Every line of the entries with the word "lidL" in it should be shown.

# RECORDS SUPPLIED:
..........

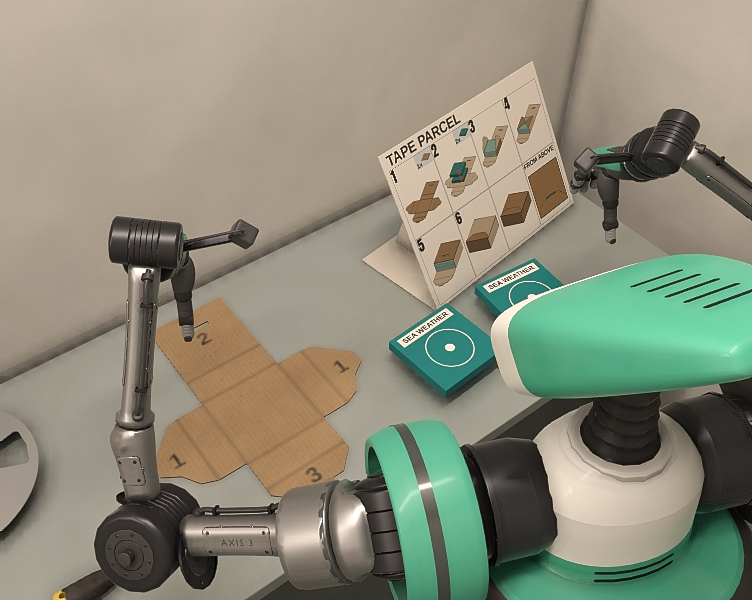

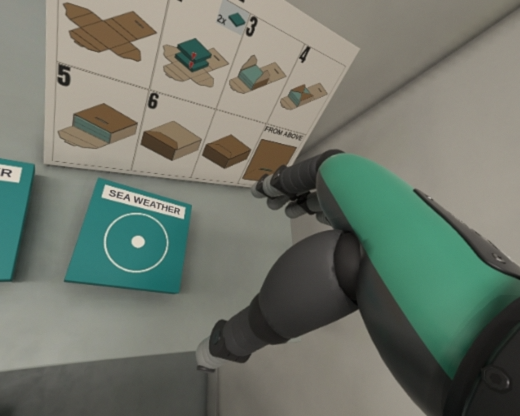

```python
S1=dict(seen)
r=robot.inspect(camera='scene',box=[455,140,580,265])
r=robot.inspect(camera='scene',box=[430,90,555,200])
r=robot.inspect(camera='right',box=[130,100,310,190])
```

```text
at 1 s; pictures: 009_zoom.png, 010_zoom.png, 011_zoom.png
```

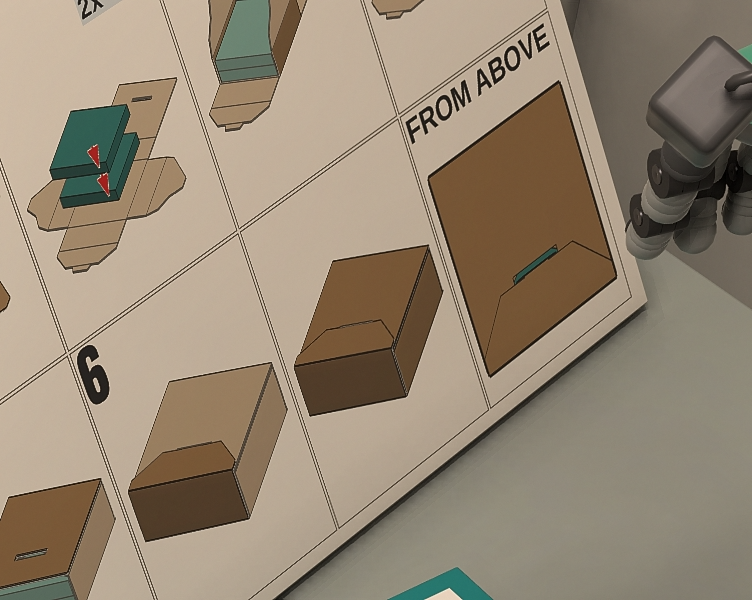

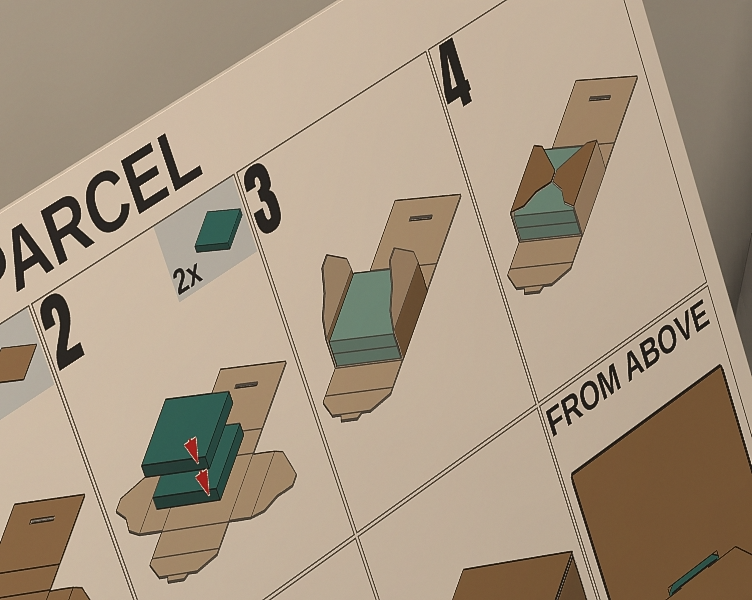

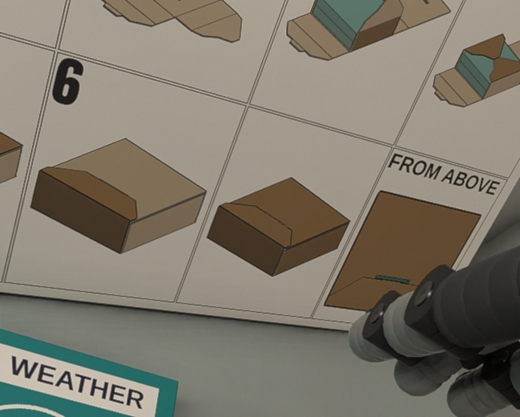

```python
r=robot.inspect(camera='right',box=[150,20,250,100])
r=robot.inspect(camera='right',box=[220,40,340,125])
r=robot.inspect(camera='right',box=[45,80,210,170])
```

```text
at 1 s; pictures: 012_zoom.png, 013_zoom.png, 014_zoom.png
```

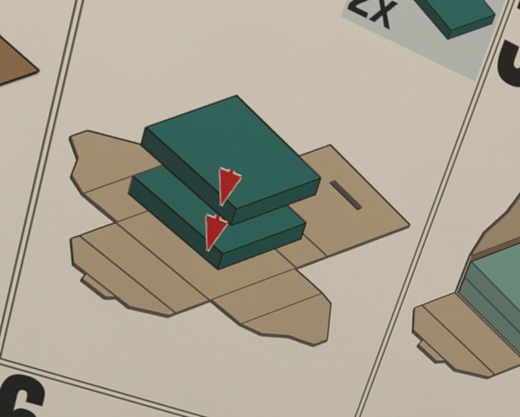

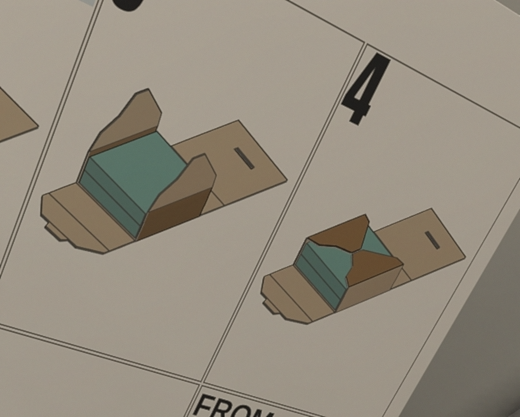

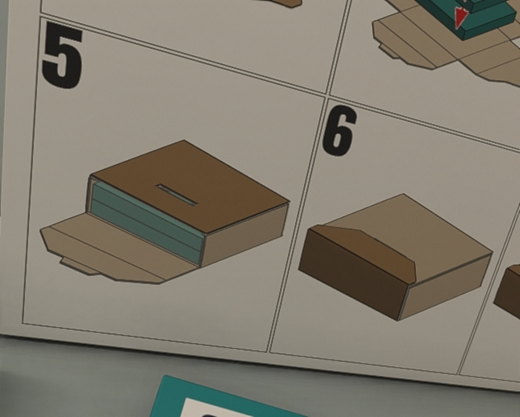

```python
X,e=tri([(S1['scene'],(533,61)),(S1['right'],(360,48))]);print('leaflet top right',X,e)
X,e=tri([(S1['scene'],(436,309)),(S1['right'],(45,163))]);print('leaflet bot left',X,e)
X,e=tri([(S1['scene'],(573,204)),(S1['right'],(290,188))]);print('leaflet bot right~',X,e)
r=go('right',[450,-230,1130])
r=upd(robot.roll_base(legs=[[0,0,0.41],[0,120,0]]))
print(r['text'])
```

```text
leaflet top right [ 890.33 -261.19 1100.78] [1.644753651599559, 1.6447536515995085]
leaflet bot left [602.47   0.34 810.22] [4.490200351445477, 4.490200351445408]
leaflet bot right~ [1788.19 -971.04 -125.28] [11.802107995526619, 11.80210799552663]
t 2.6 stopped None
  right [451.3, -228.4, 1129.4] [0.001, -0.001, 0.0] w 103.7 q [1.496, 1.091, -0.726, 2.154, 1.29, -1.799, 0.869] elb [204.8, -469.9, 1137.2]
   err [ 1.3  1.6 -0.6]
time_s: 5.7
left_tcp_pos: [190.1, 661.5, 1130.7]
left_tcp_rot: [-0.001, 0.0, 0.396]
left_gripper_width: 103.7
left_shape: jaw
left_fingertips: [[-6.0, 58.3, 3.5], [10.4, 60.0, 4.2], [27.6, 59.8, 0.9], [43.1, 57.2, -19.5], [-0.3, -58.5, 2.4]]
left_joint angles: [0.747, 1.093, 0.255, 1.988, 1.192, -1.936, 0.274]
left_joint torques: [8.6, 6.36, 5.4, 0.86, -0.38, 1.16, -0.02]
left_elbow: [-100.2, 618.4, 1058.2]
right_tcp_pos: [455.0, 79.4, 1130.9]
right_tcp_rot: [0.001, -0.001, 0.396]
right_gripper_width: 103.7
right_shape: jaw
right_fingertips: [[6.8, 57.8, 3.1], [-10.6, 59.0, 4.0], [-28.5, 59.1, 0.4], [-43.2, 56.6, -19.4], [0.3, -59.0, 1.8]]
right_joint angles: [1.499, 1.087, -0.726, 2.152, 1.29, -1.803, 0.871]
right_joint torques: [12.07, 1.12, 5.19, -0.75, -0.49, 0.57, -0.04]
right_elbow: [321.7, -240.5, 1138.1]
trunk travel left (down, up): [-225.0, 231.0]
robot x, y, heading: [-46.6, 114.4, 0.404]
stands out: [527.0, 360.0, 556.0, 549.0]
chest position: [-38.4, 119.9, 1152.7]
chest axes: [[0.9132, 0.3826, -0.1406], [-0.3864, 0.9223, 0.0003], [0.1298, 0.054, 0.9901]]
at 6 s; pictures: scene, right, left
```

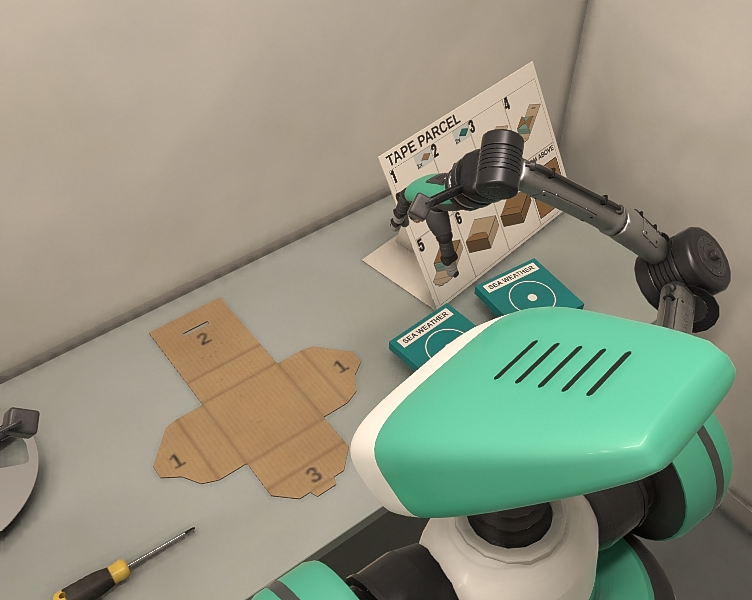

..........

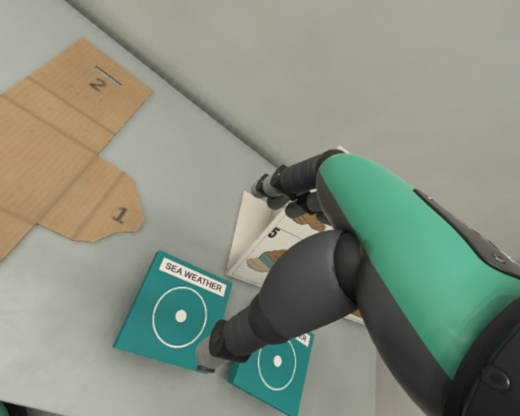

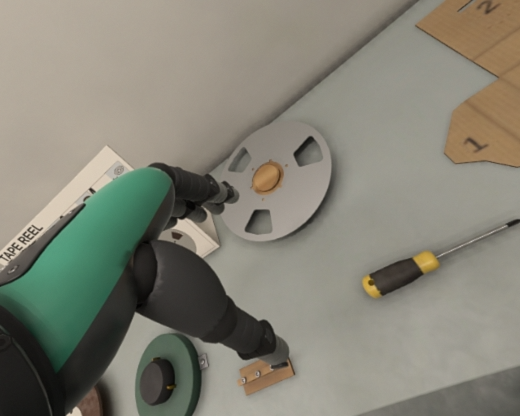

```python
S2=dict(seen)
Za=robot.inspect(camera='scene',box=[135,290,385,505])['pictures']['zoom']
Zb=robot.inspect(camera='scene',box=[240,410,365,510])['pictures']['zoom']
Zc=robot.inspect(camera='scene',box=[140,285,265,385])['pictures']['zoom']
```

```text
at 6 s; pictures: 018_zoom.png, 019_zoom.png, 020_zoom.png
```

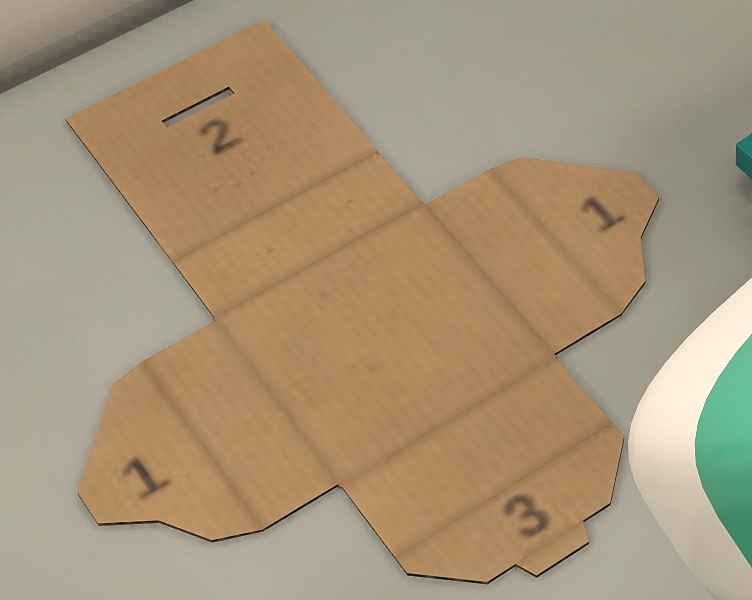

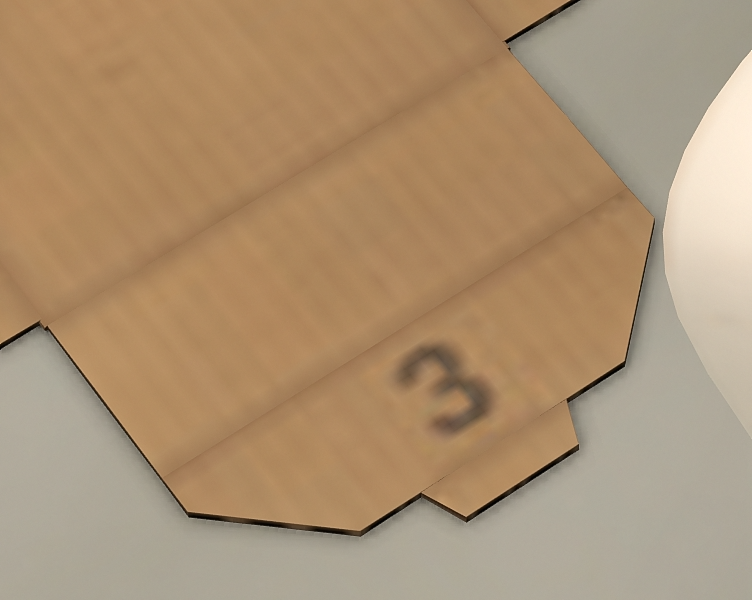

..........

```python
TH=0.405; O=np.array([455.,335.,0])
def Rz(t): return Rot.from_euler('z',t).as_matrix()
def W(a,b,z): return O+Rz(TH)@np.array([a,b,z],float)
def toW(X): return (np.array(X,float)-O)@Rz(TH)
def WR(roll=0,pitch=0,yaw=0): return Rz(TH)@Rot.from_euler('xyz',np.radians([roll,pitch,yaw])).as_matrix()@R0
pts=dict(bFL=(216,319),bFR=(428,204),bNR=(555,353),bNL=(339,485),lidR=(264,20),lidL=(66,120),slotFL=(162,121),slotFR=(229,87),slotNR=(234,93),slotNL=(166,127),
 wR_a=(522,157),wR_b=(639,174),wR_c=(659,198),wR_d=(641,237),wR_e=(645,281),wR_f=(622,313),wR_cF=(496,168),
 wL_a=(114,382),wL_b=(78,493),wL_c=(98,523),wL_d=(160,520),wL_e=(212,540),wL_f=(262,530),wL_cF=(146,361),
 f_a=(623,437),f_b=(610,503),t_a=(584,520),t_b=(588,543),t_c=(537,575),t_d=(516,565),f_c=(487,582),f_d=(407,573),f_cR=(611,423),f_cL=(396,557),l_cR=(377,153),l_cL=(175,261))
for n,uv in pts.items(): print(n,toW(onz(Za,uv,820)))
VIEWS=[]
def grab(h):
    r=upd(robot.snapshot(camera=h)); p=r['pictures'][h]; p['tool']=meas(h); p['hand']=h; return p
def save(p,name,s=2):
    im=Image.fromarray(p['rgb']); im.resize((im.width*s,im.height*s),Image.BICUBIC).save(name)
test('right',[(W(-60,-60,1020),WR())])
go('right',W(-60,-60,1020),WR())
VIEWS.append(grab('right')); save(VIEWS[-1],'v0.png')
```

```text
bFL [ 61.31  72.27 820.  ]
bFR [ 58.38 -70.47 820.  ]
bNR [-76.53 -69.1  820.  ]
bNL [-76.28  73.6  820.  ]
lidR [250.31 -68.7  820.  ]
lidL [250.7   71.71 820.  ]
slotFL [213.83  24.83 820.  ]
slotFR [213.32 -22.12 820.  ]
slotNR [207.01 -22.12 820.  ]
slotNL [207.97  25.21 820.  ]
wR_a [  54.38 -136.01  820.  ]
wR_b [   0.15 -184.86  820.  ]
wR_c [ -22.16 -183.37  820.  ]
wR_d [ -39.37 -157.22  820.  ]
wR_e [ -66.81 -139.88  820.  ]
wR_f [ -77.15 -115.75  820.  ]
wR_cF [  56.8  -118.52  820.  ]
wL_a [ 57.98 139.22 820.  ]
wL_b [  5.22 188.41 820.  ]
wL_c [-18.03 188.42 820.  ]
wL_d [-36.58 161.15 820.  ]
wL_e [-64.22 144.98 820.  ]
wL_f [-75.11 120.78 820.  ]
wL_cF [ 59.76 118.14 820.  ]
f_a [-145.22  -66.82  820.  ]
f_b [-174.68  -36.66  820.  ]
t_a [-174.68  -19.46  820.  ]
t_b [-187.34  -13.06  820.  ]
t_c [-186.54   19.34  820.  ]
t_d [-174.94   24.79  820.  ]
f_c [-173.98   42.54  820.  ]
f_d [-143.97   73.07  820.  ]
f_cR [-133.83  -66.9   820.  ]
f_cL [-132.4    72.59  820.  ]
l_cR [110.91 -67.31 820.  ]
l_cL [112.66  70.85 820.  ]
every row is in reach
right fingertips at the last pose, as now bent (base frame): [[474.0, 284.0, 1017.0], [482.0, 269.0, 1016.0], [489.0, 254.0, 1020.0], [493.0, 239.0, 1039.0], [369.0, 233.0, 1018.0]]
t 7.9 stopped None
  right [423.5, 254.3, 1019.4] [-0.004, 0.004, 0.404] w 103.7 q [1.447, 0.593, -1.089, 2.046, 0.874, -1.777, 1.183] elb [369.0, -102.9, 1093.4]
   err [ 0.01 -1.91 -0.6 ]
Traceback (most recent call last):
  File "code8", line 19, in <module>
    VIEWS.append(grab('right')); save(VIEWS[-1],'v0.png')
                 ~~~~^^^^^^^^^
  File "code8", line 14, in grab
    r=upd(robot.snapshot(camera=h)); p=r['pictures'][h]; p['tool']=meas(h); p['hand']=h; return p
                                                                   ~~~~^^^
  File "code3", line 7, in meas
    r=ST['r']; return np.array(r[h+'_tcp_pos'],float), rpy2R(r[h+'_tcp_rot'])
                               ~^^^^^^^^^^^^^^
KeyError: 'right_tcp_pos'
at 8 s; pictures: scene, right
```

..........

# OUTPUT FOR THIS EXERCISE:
pts=dict(bFL=(216,319),bFR=(428,204),bNR=(555,353),bNL=(339,485),lidR=(264,20),lidL=(66,120),slotFL=(162,121),slotFR=(229,87),slotNR=(234,93),slotNL=(166,127),
lidL [250.7   71.71 820.  ]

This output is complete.